CHATTERLEY: Yes. I mean, I'm just -- I'm cringing in my seat, imagining him trying to play in a mask and trying to head a ball or forgetting or

something or -- oh, I'm too squeamish for that. How long have we got? Am I allowed to talk about something else? I don't know how -- oh, I've got one

minute, Darren. Wow. We have to make it good.


CHATTERLEY: Should we talk about England or should we just skip that embarrassment?

LEWIS: Well, I'll tell you a little about Belgium because they are the golden generation.


LEWIS: So, many good players, but they always let themselves down. Beaten again today by Slovakia. They are ones to watch in this tournament. Look

out for that.

CHATTERLEY: OK. And Ukraine lost as well, but fingers crossed for their next match too.

LEWIS: Indeed.


LEWIS: Well, Romania, they're very impressive. Indeed. Some of the parts very impressive, indeed. And I've got a feeling you and I will talk on this

show much more about them in the group stages. Ukraine came to really make a statement given as we know, and you've reported, Julia, the problems that

there have been in their homeland that have been motivating their sportsmen, but they came up against a father-son partnership in Edi and

Anghel Iordanescu who are in charge of the Romanian team and are bringing them back to some of the past glories of 30 years ago.


And these goals, you can see them here, really symptomatic of a stunning performance from them. A brilliant day for them and a brilliant day of

stories at the European Championship Day.
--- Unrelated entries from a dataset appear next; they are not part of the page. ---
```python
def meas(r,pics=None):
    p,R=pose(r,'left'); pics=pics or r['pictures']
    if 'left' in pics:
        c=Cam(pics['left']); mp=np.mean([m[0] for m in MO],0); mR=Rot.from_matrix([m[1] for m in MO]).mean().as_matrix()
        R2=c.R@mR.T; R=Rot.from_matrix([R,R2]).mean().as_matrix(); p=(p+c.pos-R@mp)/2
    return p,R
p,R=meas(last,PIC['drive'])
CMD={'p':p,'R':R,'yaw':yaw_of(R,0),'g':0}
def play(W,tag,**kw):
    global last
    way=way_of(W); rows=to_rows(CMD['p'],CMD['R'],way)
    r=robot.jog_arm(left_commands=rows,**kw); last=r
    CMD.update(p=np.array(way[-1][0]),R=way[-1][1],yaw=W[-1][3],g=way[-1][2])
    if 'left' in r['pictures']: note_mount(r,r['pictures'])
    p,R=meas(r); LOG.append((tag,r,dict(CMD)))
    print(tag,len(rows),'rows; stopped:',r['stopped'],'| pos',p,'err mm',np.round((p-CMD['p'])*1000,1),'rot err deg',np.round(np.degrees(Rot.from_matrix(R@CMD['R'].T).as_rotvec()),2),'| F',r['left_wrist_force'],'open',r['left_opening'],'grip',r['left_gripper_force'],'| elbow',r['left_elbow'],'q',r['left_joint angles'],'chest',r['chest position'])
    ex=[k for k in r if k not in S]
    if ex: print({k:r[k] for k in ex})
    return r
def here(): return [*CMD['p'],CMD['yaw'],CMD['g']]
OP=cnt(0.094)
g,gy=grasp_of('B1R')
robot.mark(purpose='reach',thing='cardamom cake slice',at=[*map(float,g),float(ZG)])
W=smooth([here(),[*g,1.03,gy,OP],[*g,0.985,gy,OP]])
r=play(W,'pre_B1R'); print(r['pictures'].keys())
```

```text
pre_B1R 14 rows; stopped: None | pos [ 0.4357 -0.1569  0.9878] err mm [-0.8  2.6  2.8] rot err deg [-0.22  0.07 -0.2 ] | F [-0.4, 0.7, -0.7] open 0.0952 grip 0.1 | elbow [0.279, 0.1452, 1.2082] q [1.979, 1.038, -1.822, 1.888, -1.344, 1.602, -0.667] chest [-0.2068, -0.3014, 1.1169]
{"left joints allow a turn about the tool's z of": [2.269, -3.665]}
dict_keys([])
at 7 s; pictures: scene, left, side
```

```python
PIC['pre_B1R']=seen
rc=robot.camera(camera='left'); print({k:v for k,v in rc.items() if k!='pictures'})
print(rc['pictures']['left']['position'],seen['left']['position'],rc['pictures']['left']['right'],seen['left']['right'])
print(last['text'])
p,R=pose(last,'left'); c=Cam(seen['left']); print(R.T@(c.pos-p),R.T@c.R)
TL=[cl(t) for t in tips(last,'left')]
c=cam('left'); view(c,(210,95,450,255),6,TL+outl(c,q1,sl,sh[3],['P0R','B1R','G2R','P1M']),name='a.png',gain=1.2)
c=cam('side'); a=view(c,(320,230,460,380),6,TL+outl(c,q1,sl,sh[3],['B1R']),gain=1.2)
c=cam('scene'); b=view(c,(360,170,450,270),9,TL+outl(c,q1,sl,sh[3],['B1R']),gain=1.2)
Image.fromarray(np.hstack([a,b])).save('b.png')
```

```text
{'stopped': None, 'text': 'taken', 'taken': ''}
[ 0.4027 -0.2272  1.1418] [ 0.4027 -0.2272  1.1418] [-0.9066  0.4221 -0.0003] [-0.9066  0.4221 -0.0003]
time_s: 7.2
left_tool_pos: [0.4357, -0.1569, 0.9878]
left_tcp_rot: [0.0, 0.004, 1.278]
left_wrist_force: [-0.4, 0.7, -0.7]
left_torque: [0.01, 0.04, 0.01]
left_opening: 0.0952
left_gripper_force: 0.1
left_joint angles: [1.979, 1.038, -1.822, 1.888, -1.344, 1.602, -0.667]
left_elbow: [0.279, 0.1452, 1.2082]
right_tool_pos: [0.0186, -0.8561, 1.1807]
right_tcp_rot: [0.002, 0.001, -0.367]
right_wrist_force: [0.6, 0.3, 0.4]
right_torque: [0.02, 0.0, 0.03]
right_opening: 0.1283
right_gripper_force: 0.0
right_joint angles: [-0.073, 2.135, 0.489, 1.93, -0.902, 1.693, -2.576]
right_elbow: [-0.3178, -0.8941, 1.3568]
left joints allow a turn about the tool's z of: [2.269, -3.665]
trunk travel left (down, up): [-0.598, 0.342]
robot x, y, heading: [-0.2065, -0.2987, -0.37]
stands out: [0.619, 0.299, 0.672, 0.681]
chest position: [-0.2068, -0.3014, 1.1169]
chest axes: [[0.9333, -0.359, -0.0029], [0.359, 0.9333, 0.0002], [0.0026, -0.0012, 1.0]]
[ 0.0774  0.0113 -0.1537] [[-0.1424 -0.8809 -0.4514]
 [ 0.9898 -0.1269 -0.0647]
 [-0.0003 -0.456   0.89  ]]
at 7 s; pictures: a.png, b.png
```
CHATTERLEY: What a goal. Darren, pulling a very late one in London for us. We do hope to speak to you again on this subject. Great to have you with

us. Darren Lewis there. Thank you, sir.

All right. And finally, on "First Move," an inflatable dragon. has landed on the Empire State Building. The large lizard following in the footsteps

of King Kong is part of a promotion for HBO's "House of the Dragon." HBO is part of Warner Bros. Discovery, the same parent company as CNN.

The show's second season premiered Sunday, almost two years since its last episode aired. "The Game of Thrones" spin off debuted back in 2022,

averaging close to 30 million viewers an episode. Wow. But I think King Kong wins. And that just about wraps up the show. I'm going to get into


Thanks for joining us. I'll see you tomorrow.